Население России образца 1812 года не составляло единого организма, единого народа. Элита была совершенно оторвана от крестьян, армия — деклассированный элемент, казаки также представляли собой совершенно отдельную общность. Именно поэтому никто никого не хотел защищать по-настоящему. Тлеющая гражданская война приобрела конкретные кровавые формы. Равнодушие — было максимальным проявлением лояльности. И на фоне всего этого особенно пошло и комично выглядели игрища некоторых петербургских барышень, которые наряжались «странницами» и на французском языке читали своей дворне или подругам отрывки из французских пьес с героическими восклицательными знаками в конце фразы. Да, Ф.В. Ростопчин был не лишен психопатических выпадов (об этом подробнее в следующей главе), но его широко критикуемые (за невыполнение) обещания прислать М.И. Кутузову «московских добровольцев» в количестве 80 000 в теории были логичны (учитывая население города в 250–275 тыс. чел.), однако в добровольцы на фронт население не пошло: ни крестьяне, ни горожане. Было бы странно, если бы крепостные рабы, которых драли на конюшне, вдруг почувствовали тягу к защите своих обидчиков или «родной земли», которой они никогда не имели, не владели, с которой их могут через минуту согнать, просто продав (а уж про представления о географических параметрах «родины» — и говорить нечего).
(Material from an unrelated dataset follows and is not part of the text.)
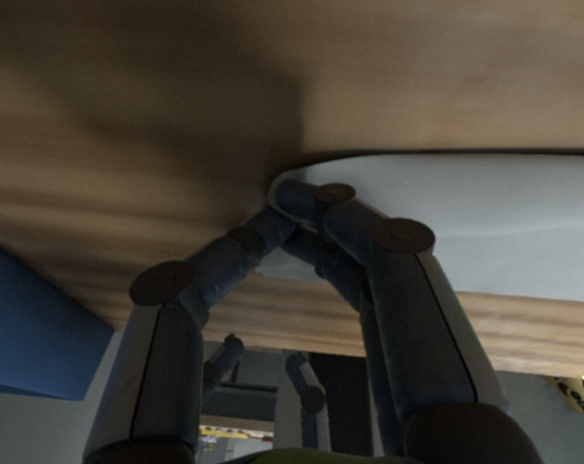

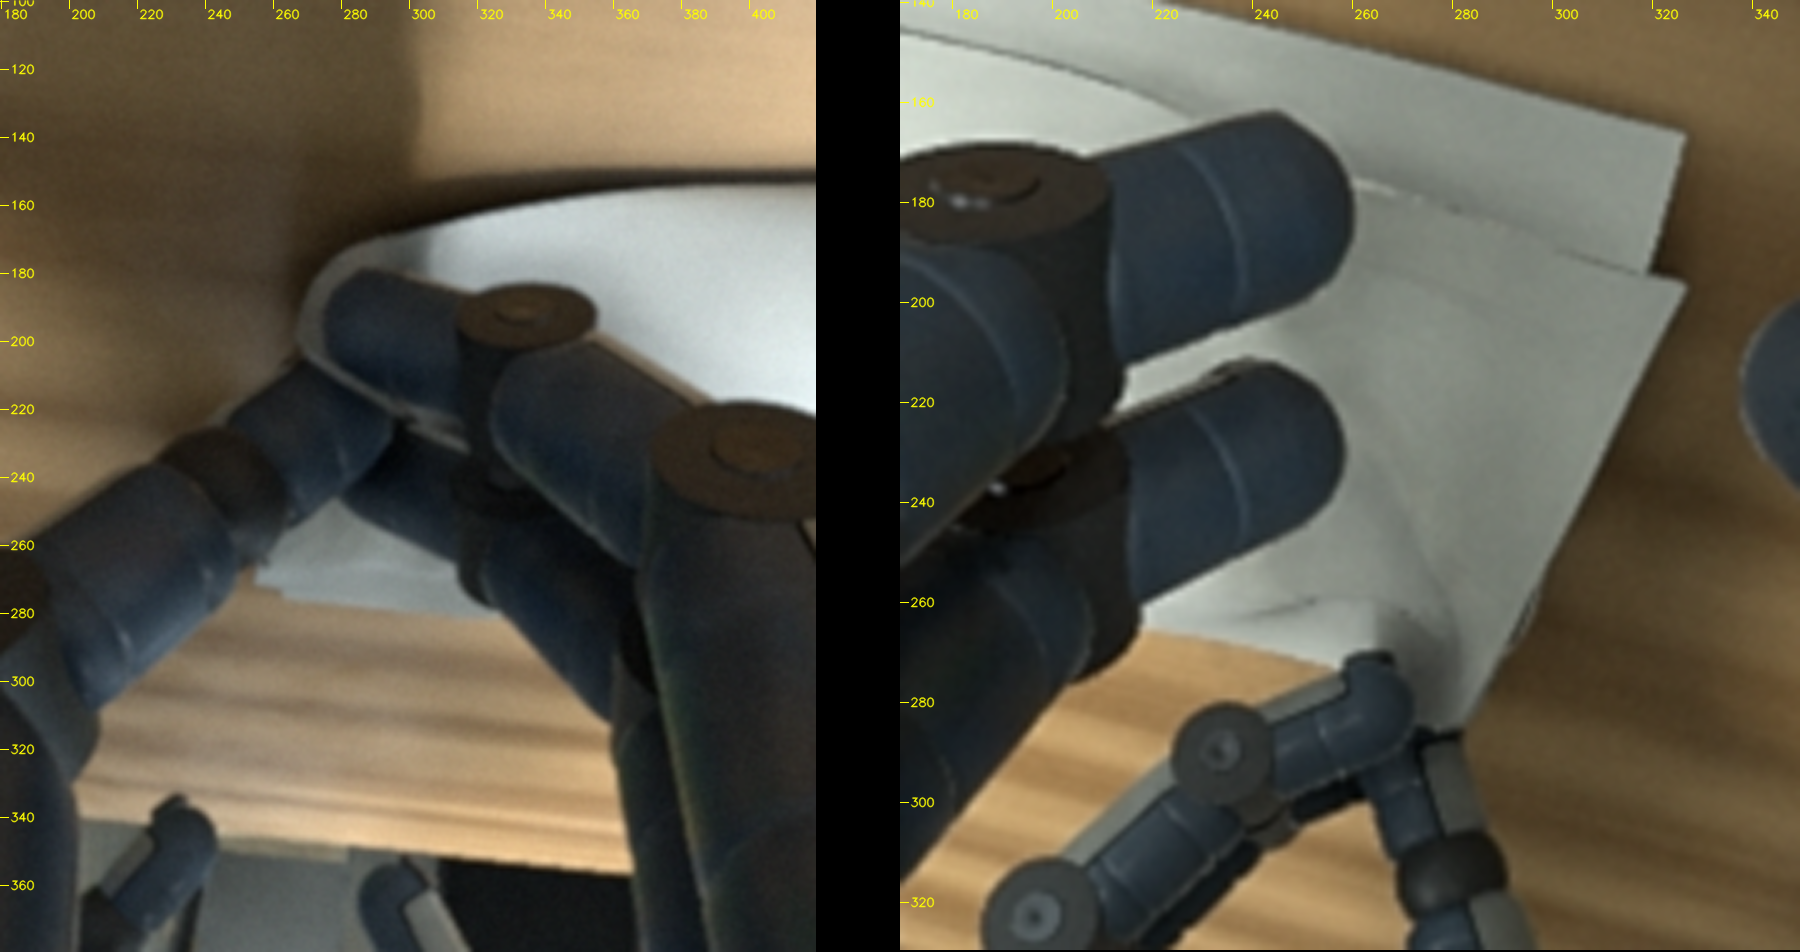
Но вернемся на фронт. С самого времени трусливого отъезда императора Александра из армии в русском штабе разгорелись страсти интриг. Они тлели и назревали и до этого, но стыд бегства от границ, амбиции, национальные противоречия и недоверие друг к другу привели к печальным последствиям. Подчас неловко и стыдно читать мемуары современников, описывающие то, как генералы делали гадости друг другу, пренебрегая профессионализмом и «долгом перед родиной». Особенно доставалось М.Б. Барклаю де Толли.141
Играло роль и то, что только 60 % генералитета носил русские фамилии. Во время неудач этим воспользовались представители «русской партии при штабе».142Но вопросы вызывает не только поведение правителя страны и руководства армии. Стоит спросить: а где же то, что пропагандисты так бойко называют термином «народ»? После Смоленска в главной группировке армии Наполеона, преследовавшей русские войска, оставалось, как я уже отмечал, всего 156 тыс. человек. Почему местное население не почувствовало в себе богатырские и патриотические силы и не «встало грудью»? Где та распиаренная «народная война»? Ее реальные проявления были не антифранцузскими, а антиправительственными — и выражались в многочисленных и повсеместных бунтах крестьян против помещиков.
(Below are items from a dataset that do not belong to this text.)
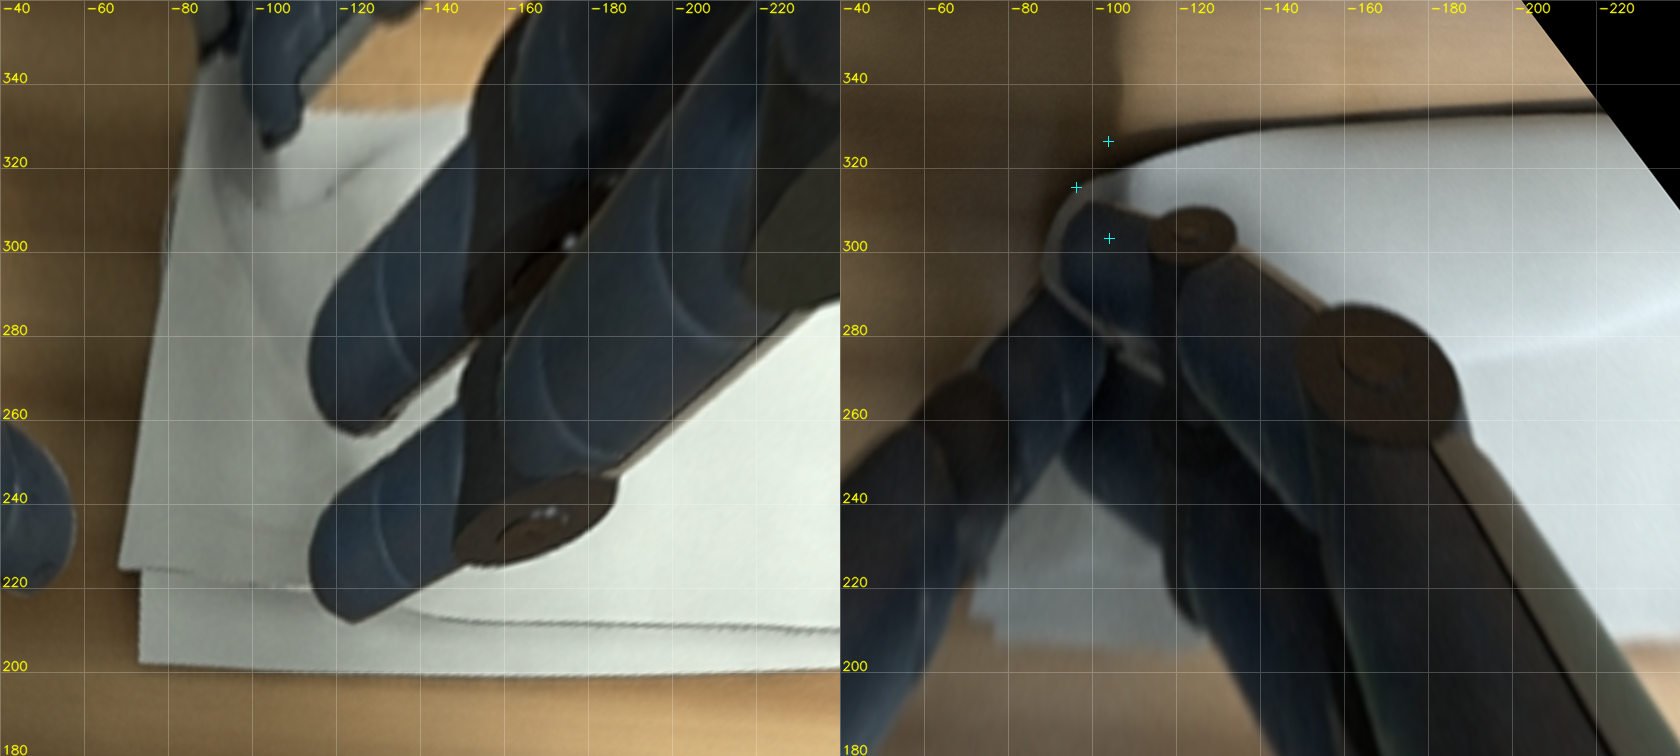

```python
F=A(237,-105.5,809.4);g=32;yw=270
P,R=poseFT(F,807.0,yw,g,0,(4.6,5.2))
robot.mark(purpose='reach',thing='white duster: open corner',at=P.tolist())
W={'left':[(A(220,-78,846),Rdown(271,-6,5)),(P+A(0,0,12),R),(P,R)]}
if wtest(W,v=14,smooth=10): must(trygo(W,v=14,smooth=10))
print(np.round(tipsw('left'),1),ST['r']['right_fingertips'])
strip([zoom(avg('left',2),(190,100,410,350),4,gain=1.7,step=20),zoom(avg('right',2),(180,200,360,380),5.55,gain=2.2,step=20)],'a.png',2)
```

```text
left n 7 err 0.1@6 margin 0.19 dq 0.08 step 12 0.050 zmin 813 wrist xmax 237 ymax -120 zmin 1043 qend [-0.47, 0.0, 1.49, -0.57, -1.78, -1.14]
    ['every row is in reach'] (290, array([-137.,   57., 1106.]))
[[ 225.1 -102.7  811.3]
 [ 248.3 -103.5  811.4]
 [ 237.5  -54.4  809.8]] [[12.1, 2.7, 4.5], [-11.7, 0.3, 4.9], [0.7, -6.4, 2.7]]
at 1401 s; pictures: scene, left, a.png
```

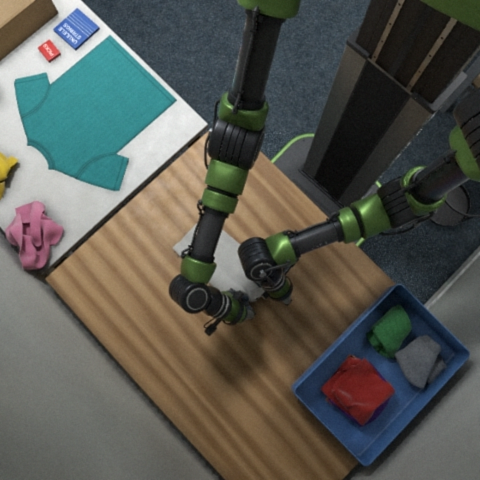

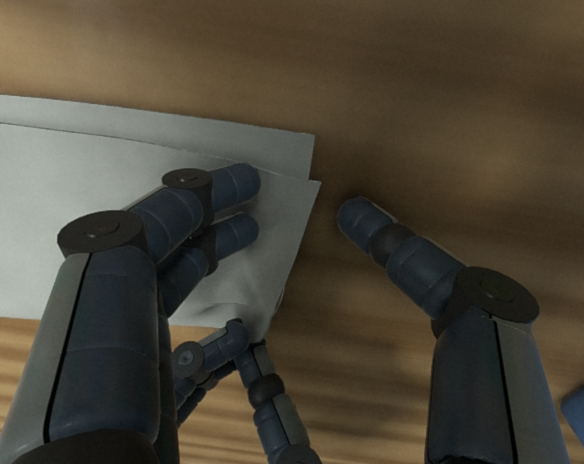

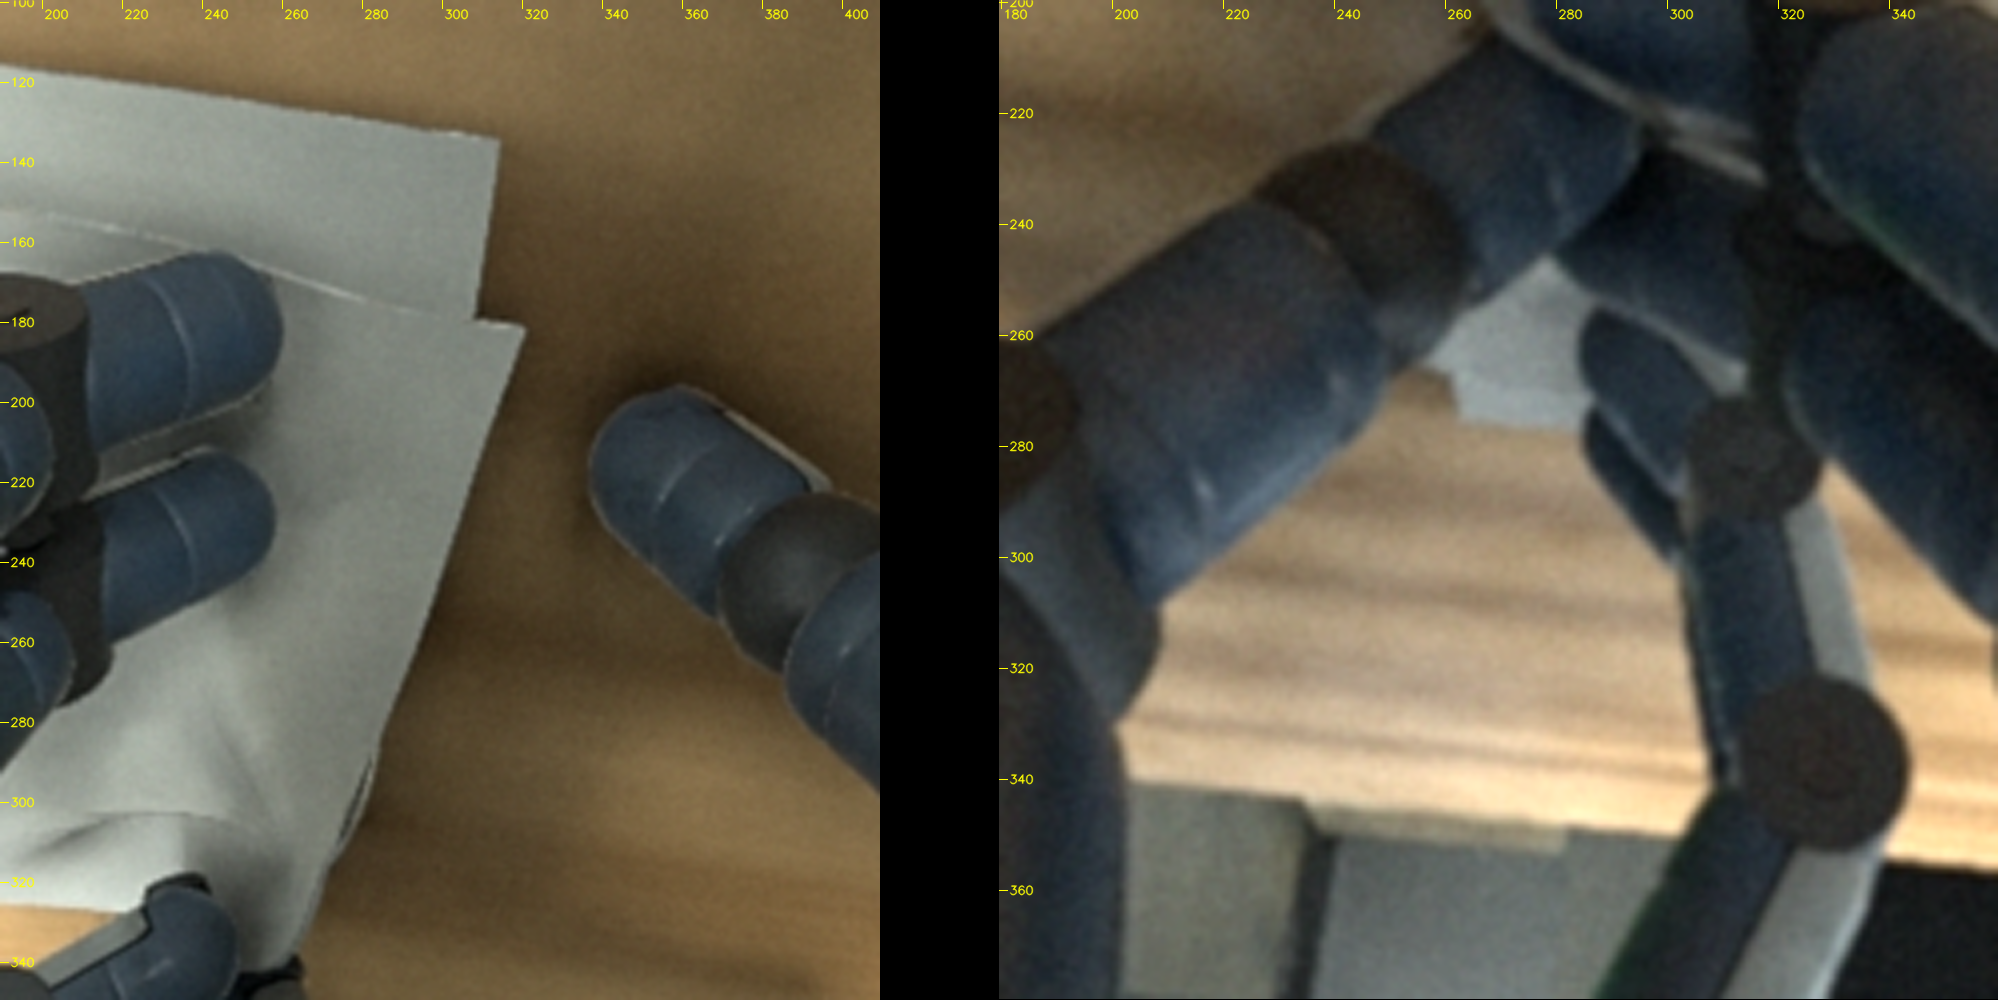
А теперь я предлагаю узнать, кто состряпал многие залихватские тезисы отечественной пропаганды о войне 1812 года, въевшиеся за 200 лет в массовое бессознательное? Их случайный автор — Сергей Николаевич Глинка (1776–1847). Неудавшийся писатель, неудавшийся военный, человек нервный, склонный произносить пафосные, но бестолковые публичные речи
. Свою бездарность он сублимировал в графоманию. Глинка постоянно был занят написанием «патриотических пьес». Над ним посмеивались еще современники, а все его опусы были забыты еще задолго до его смерти, однако я не откажу себе в удовольствии перечислить их показательные названия: «Наталья, боярская дочь» (СПб., 1806); «Михаил князь Черниговский» (М.,1808); «Ольга Прекрасная», опера (М., 1808); «Боян» (М., 1808) и тому подобное. Глинка также всерьез утверждал, что термин «славяне» происходит от слова «слава». Буйство Глинки доходило до того, что он называл «Athalie» («Афалию») великого французского драматурга Жана-Батиста Расина (1639–1699) украденной из российского Стоглава (это Сборник решений Стоглавого собора…), а «Андромаху» (про персонажей Троянской войны) полагал подражанием «Погребению кота» (кот из народных лубков). В итоге известный русский поэт, переводчик, литературный критик, издатель и член Российской Академии Александр Федорович Воейков (1778 или 1779–1839) высмеял Глинку в своем знаменитом сочинении «Дом сумасшедших».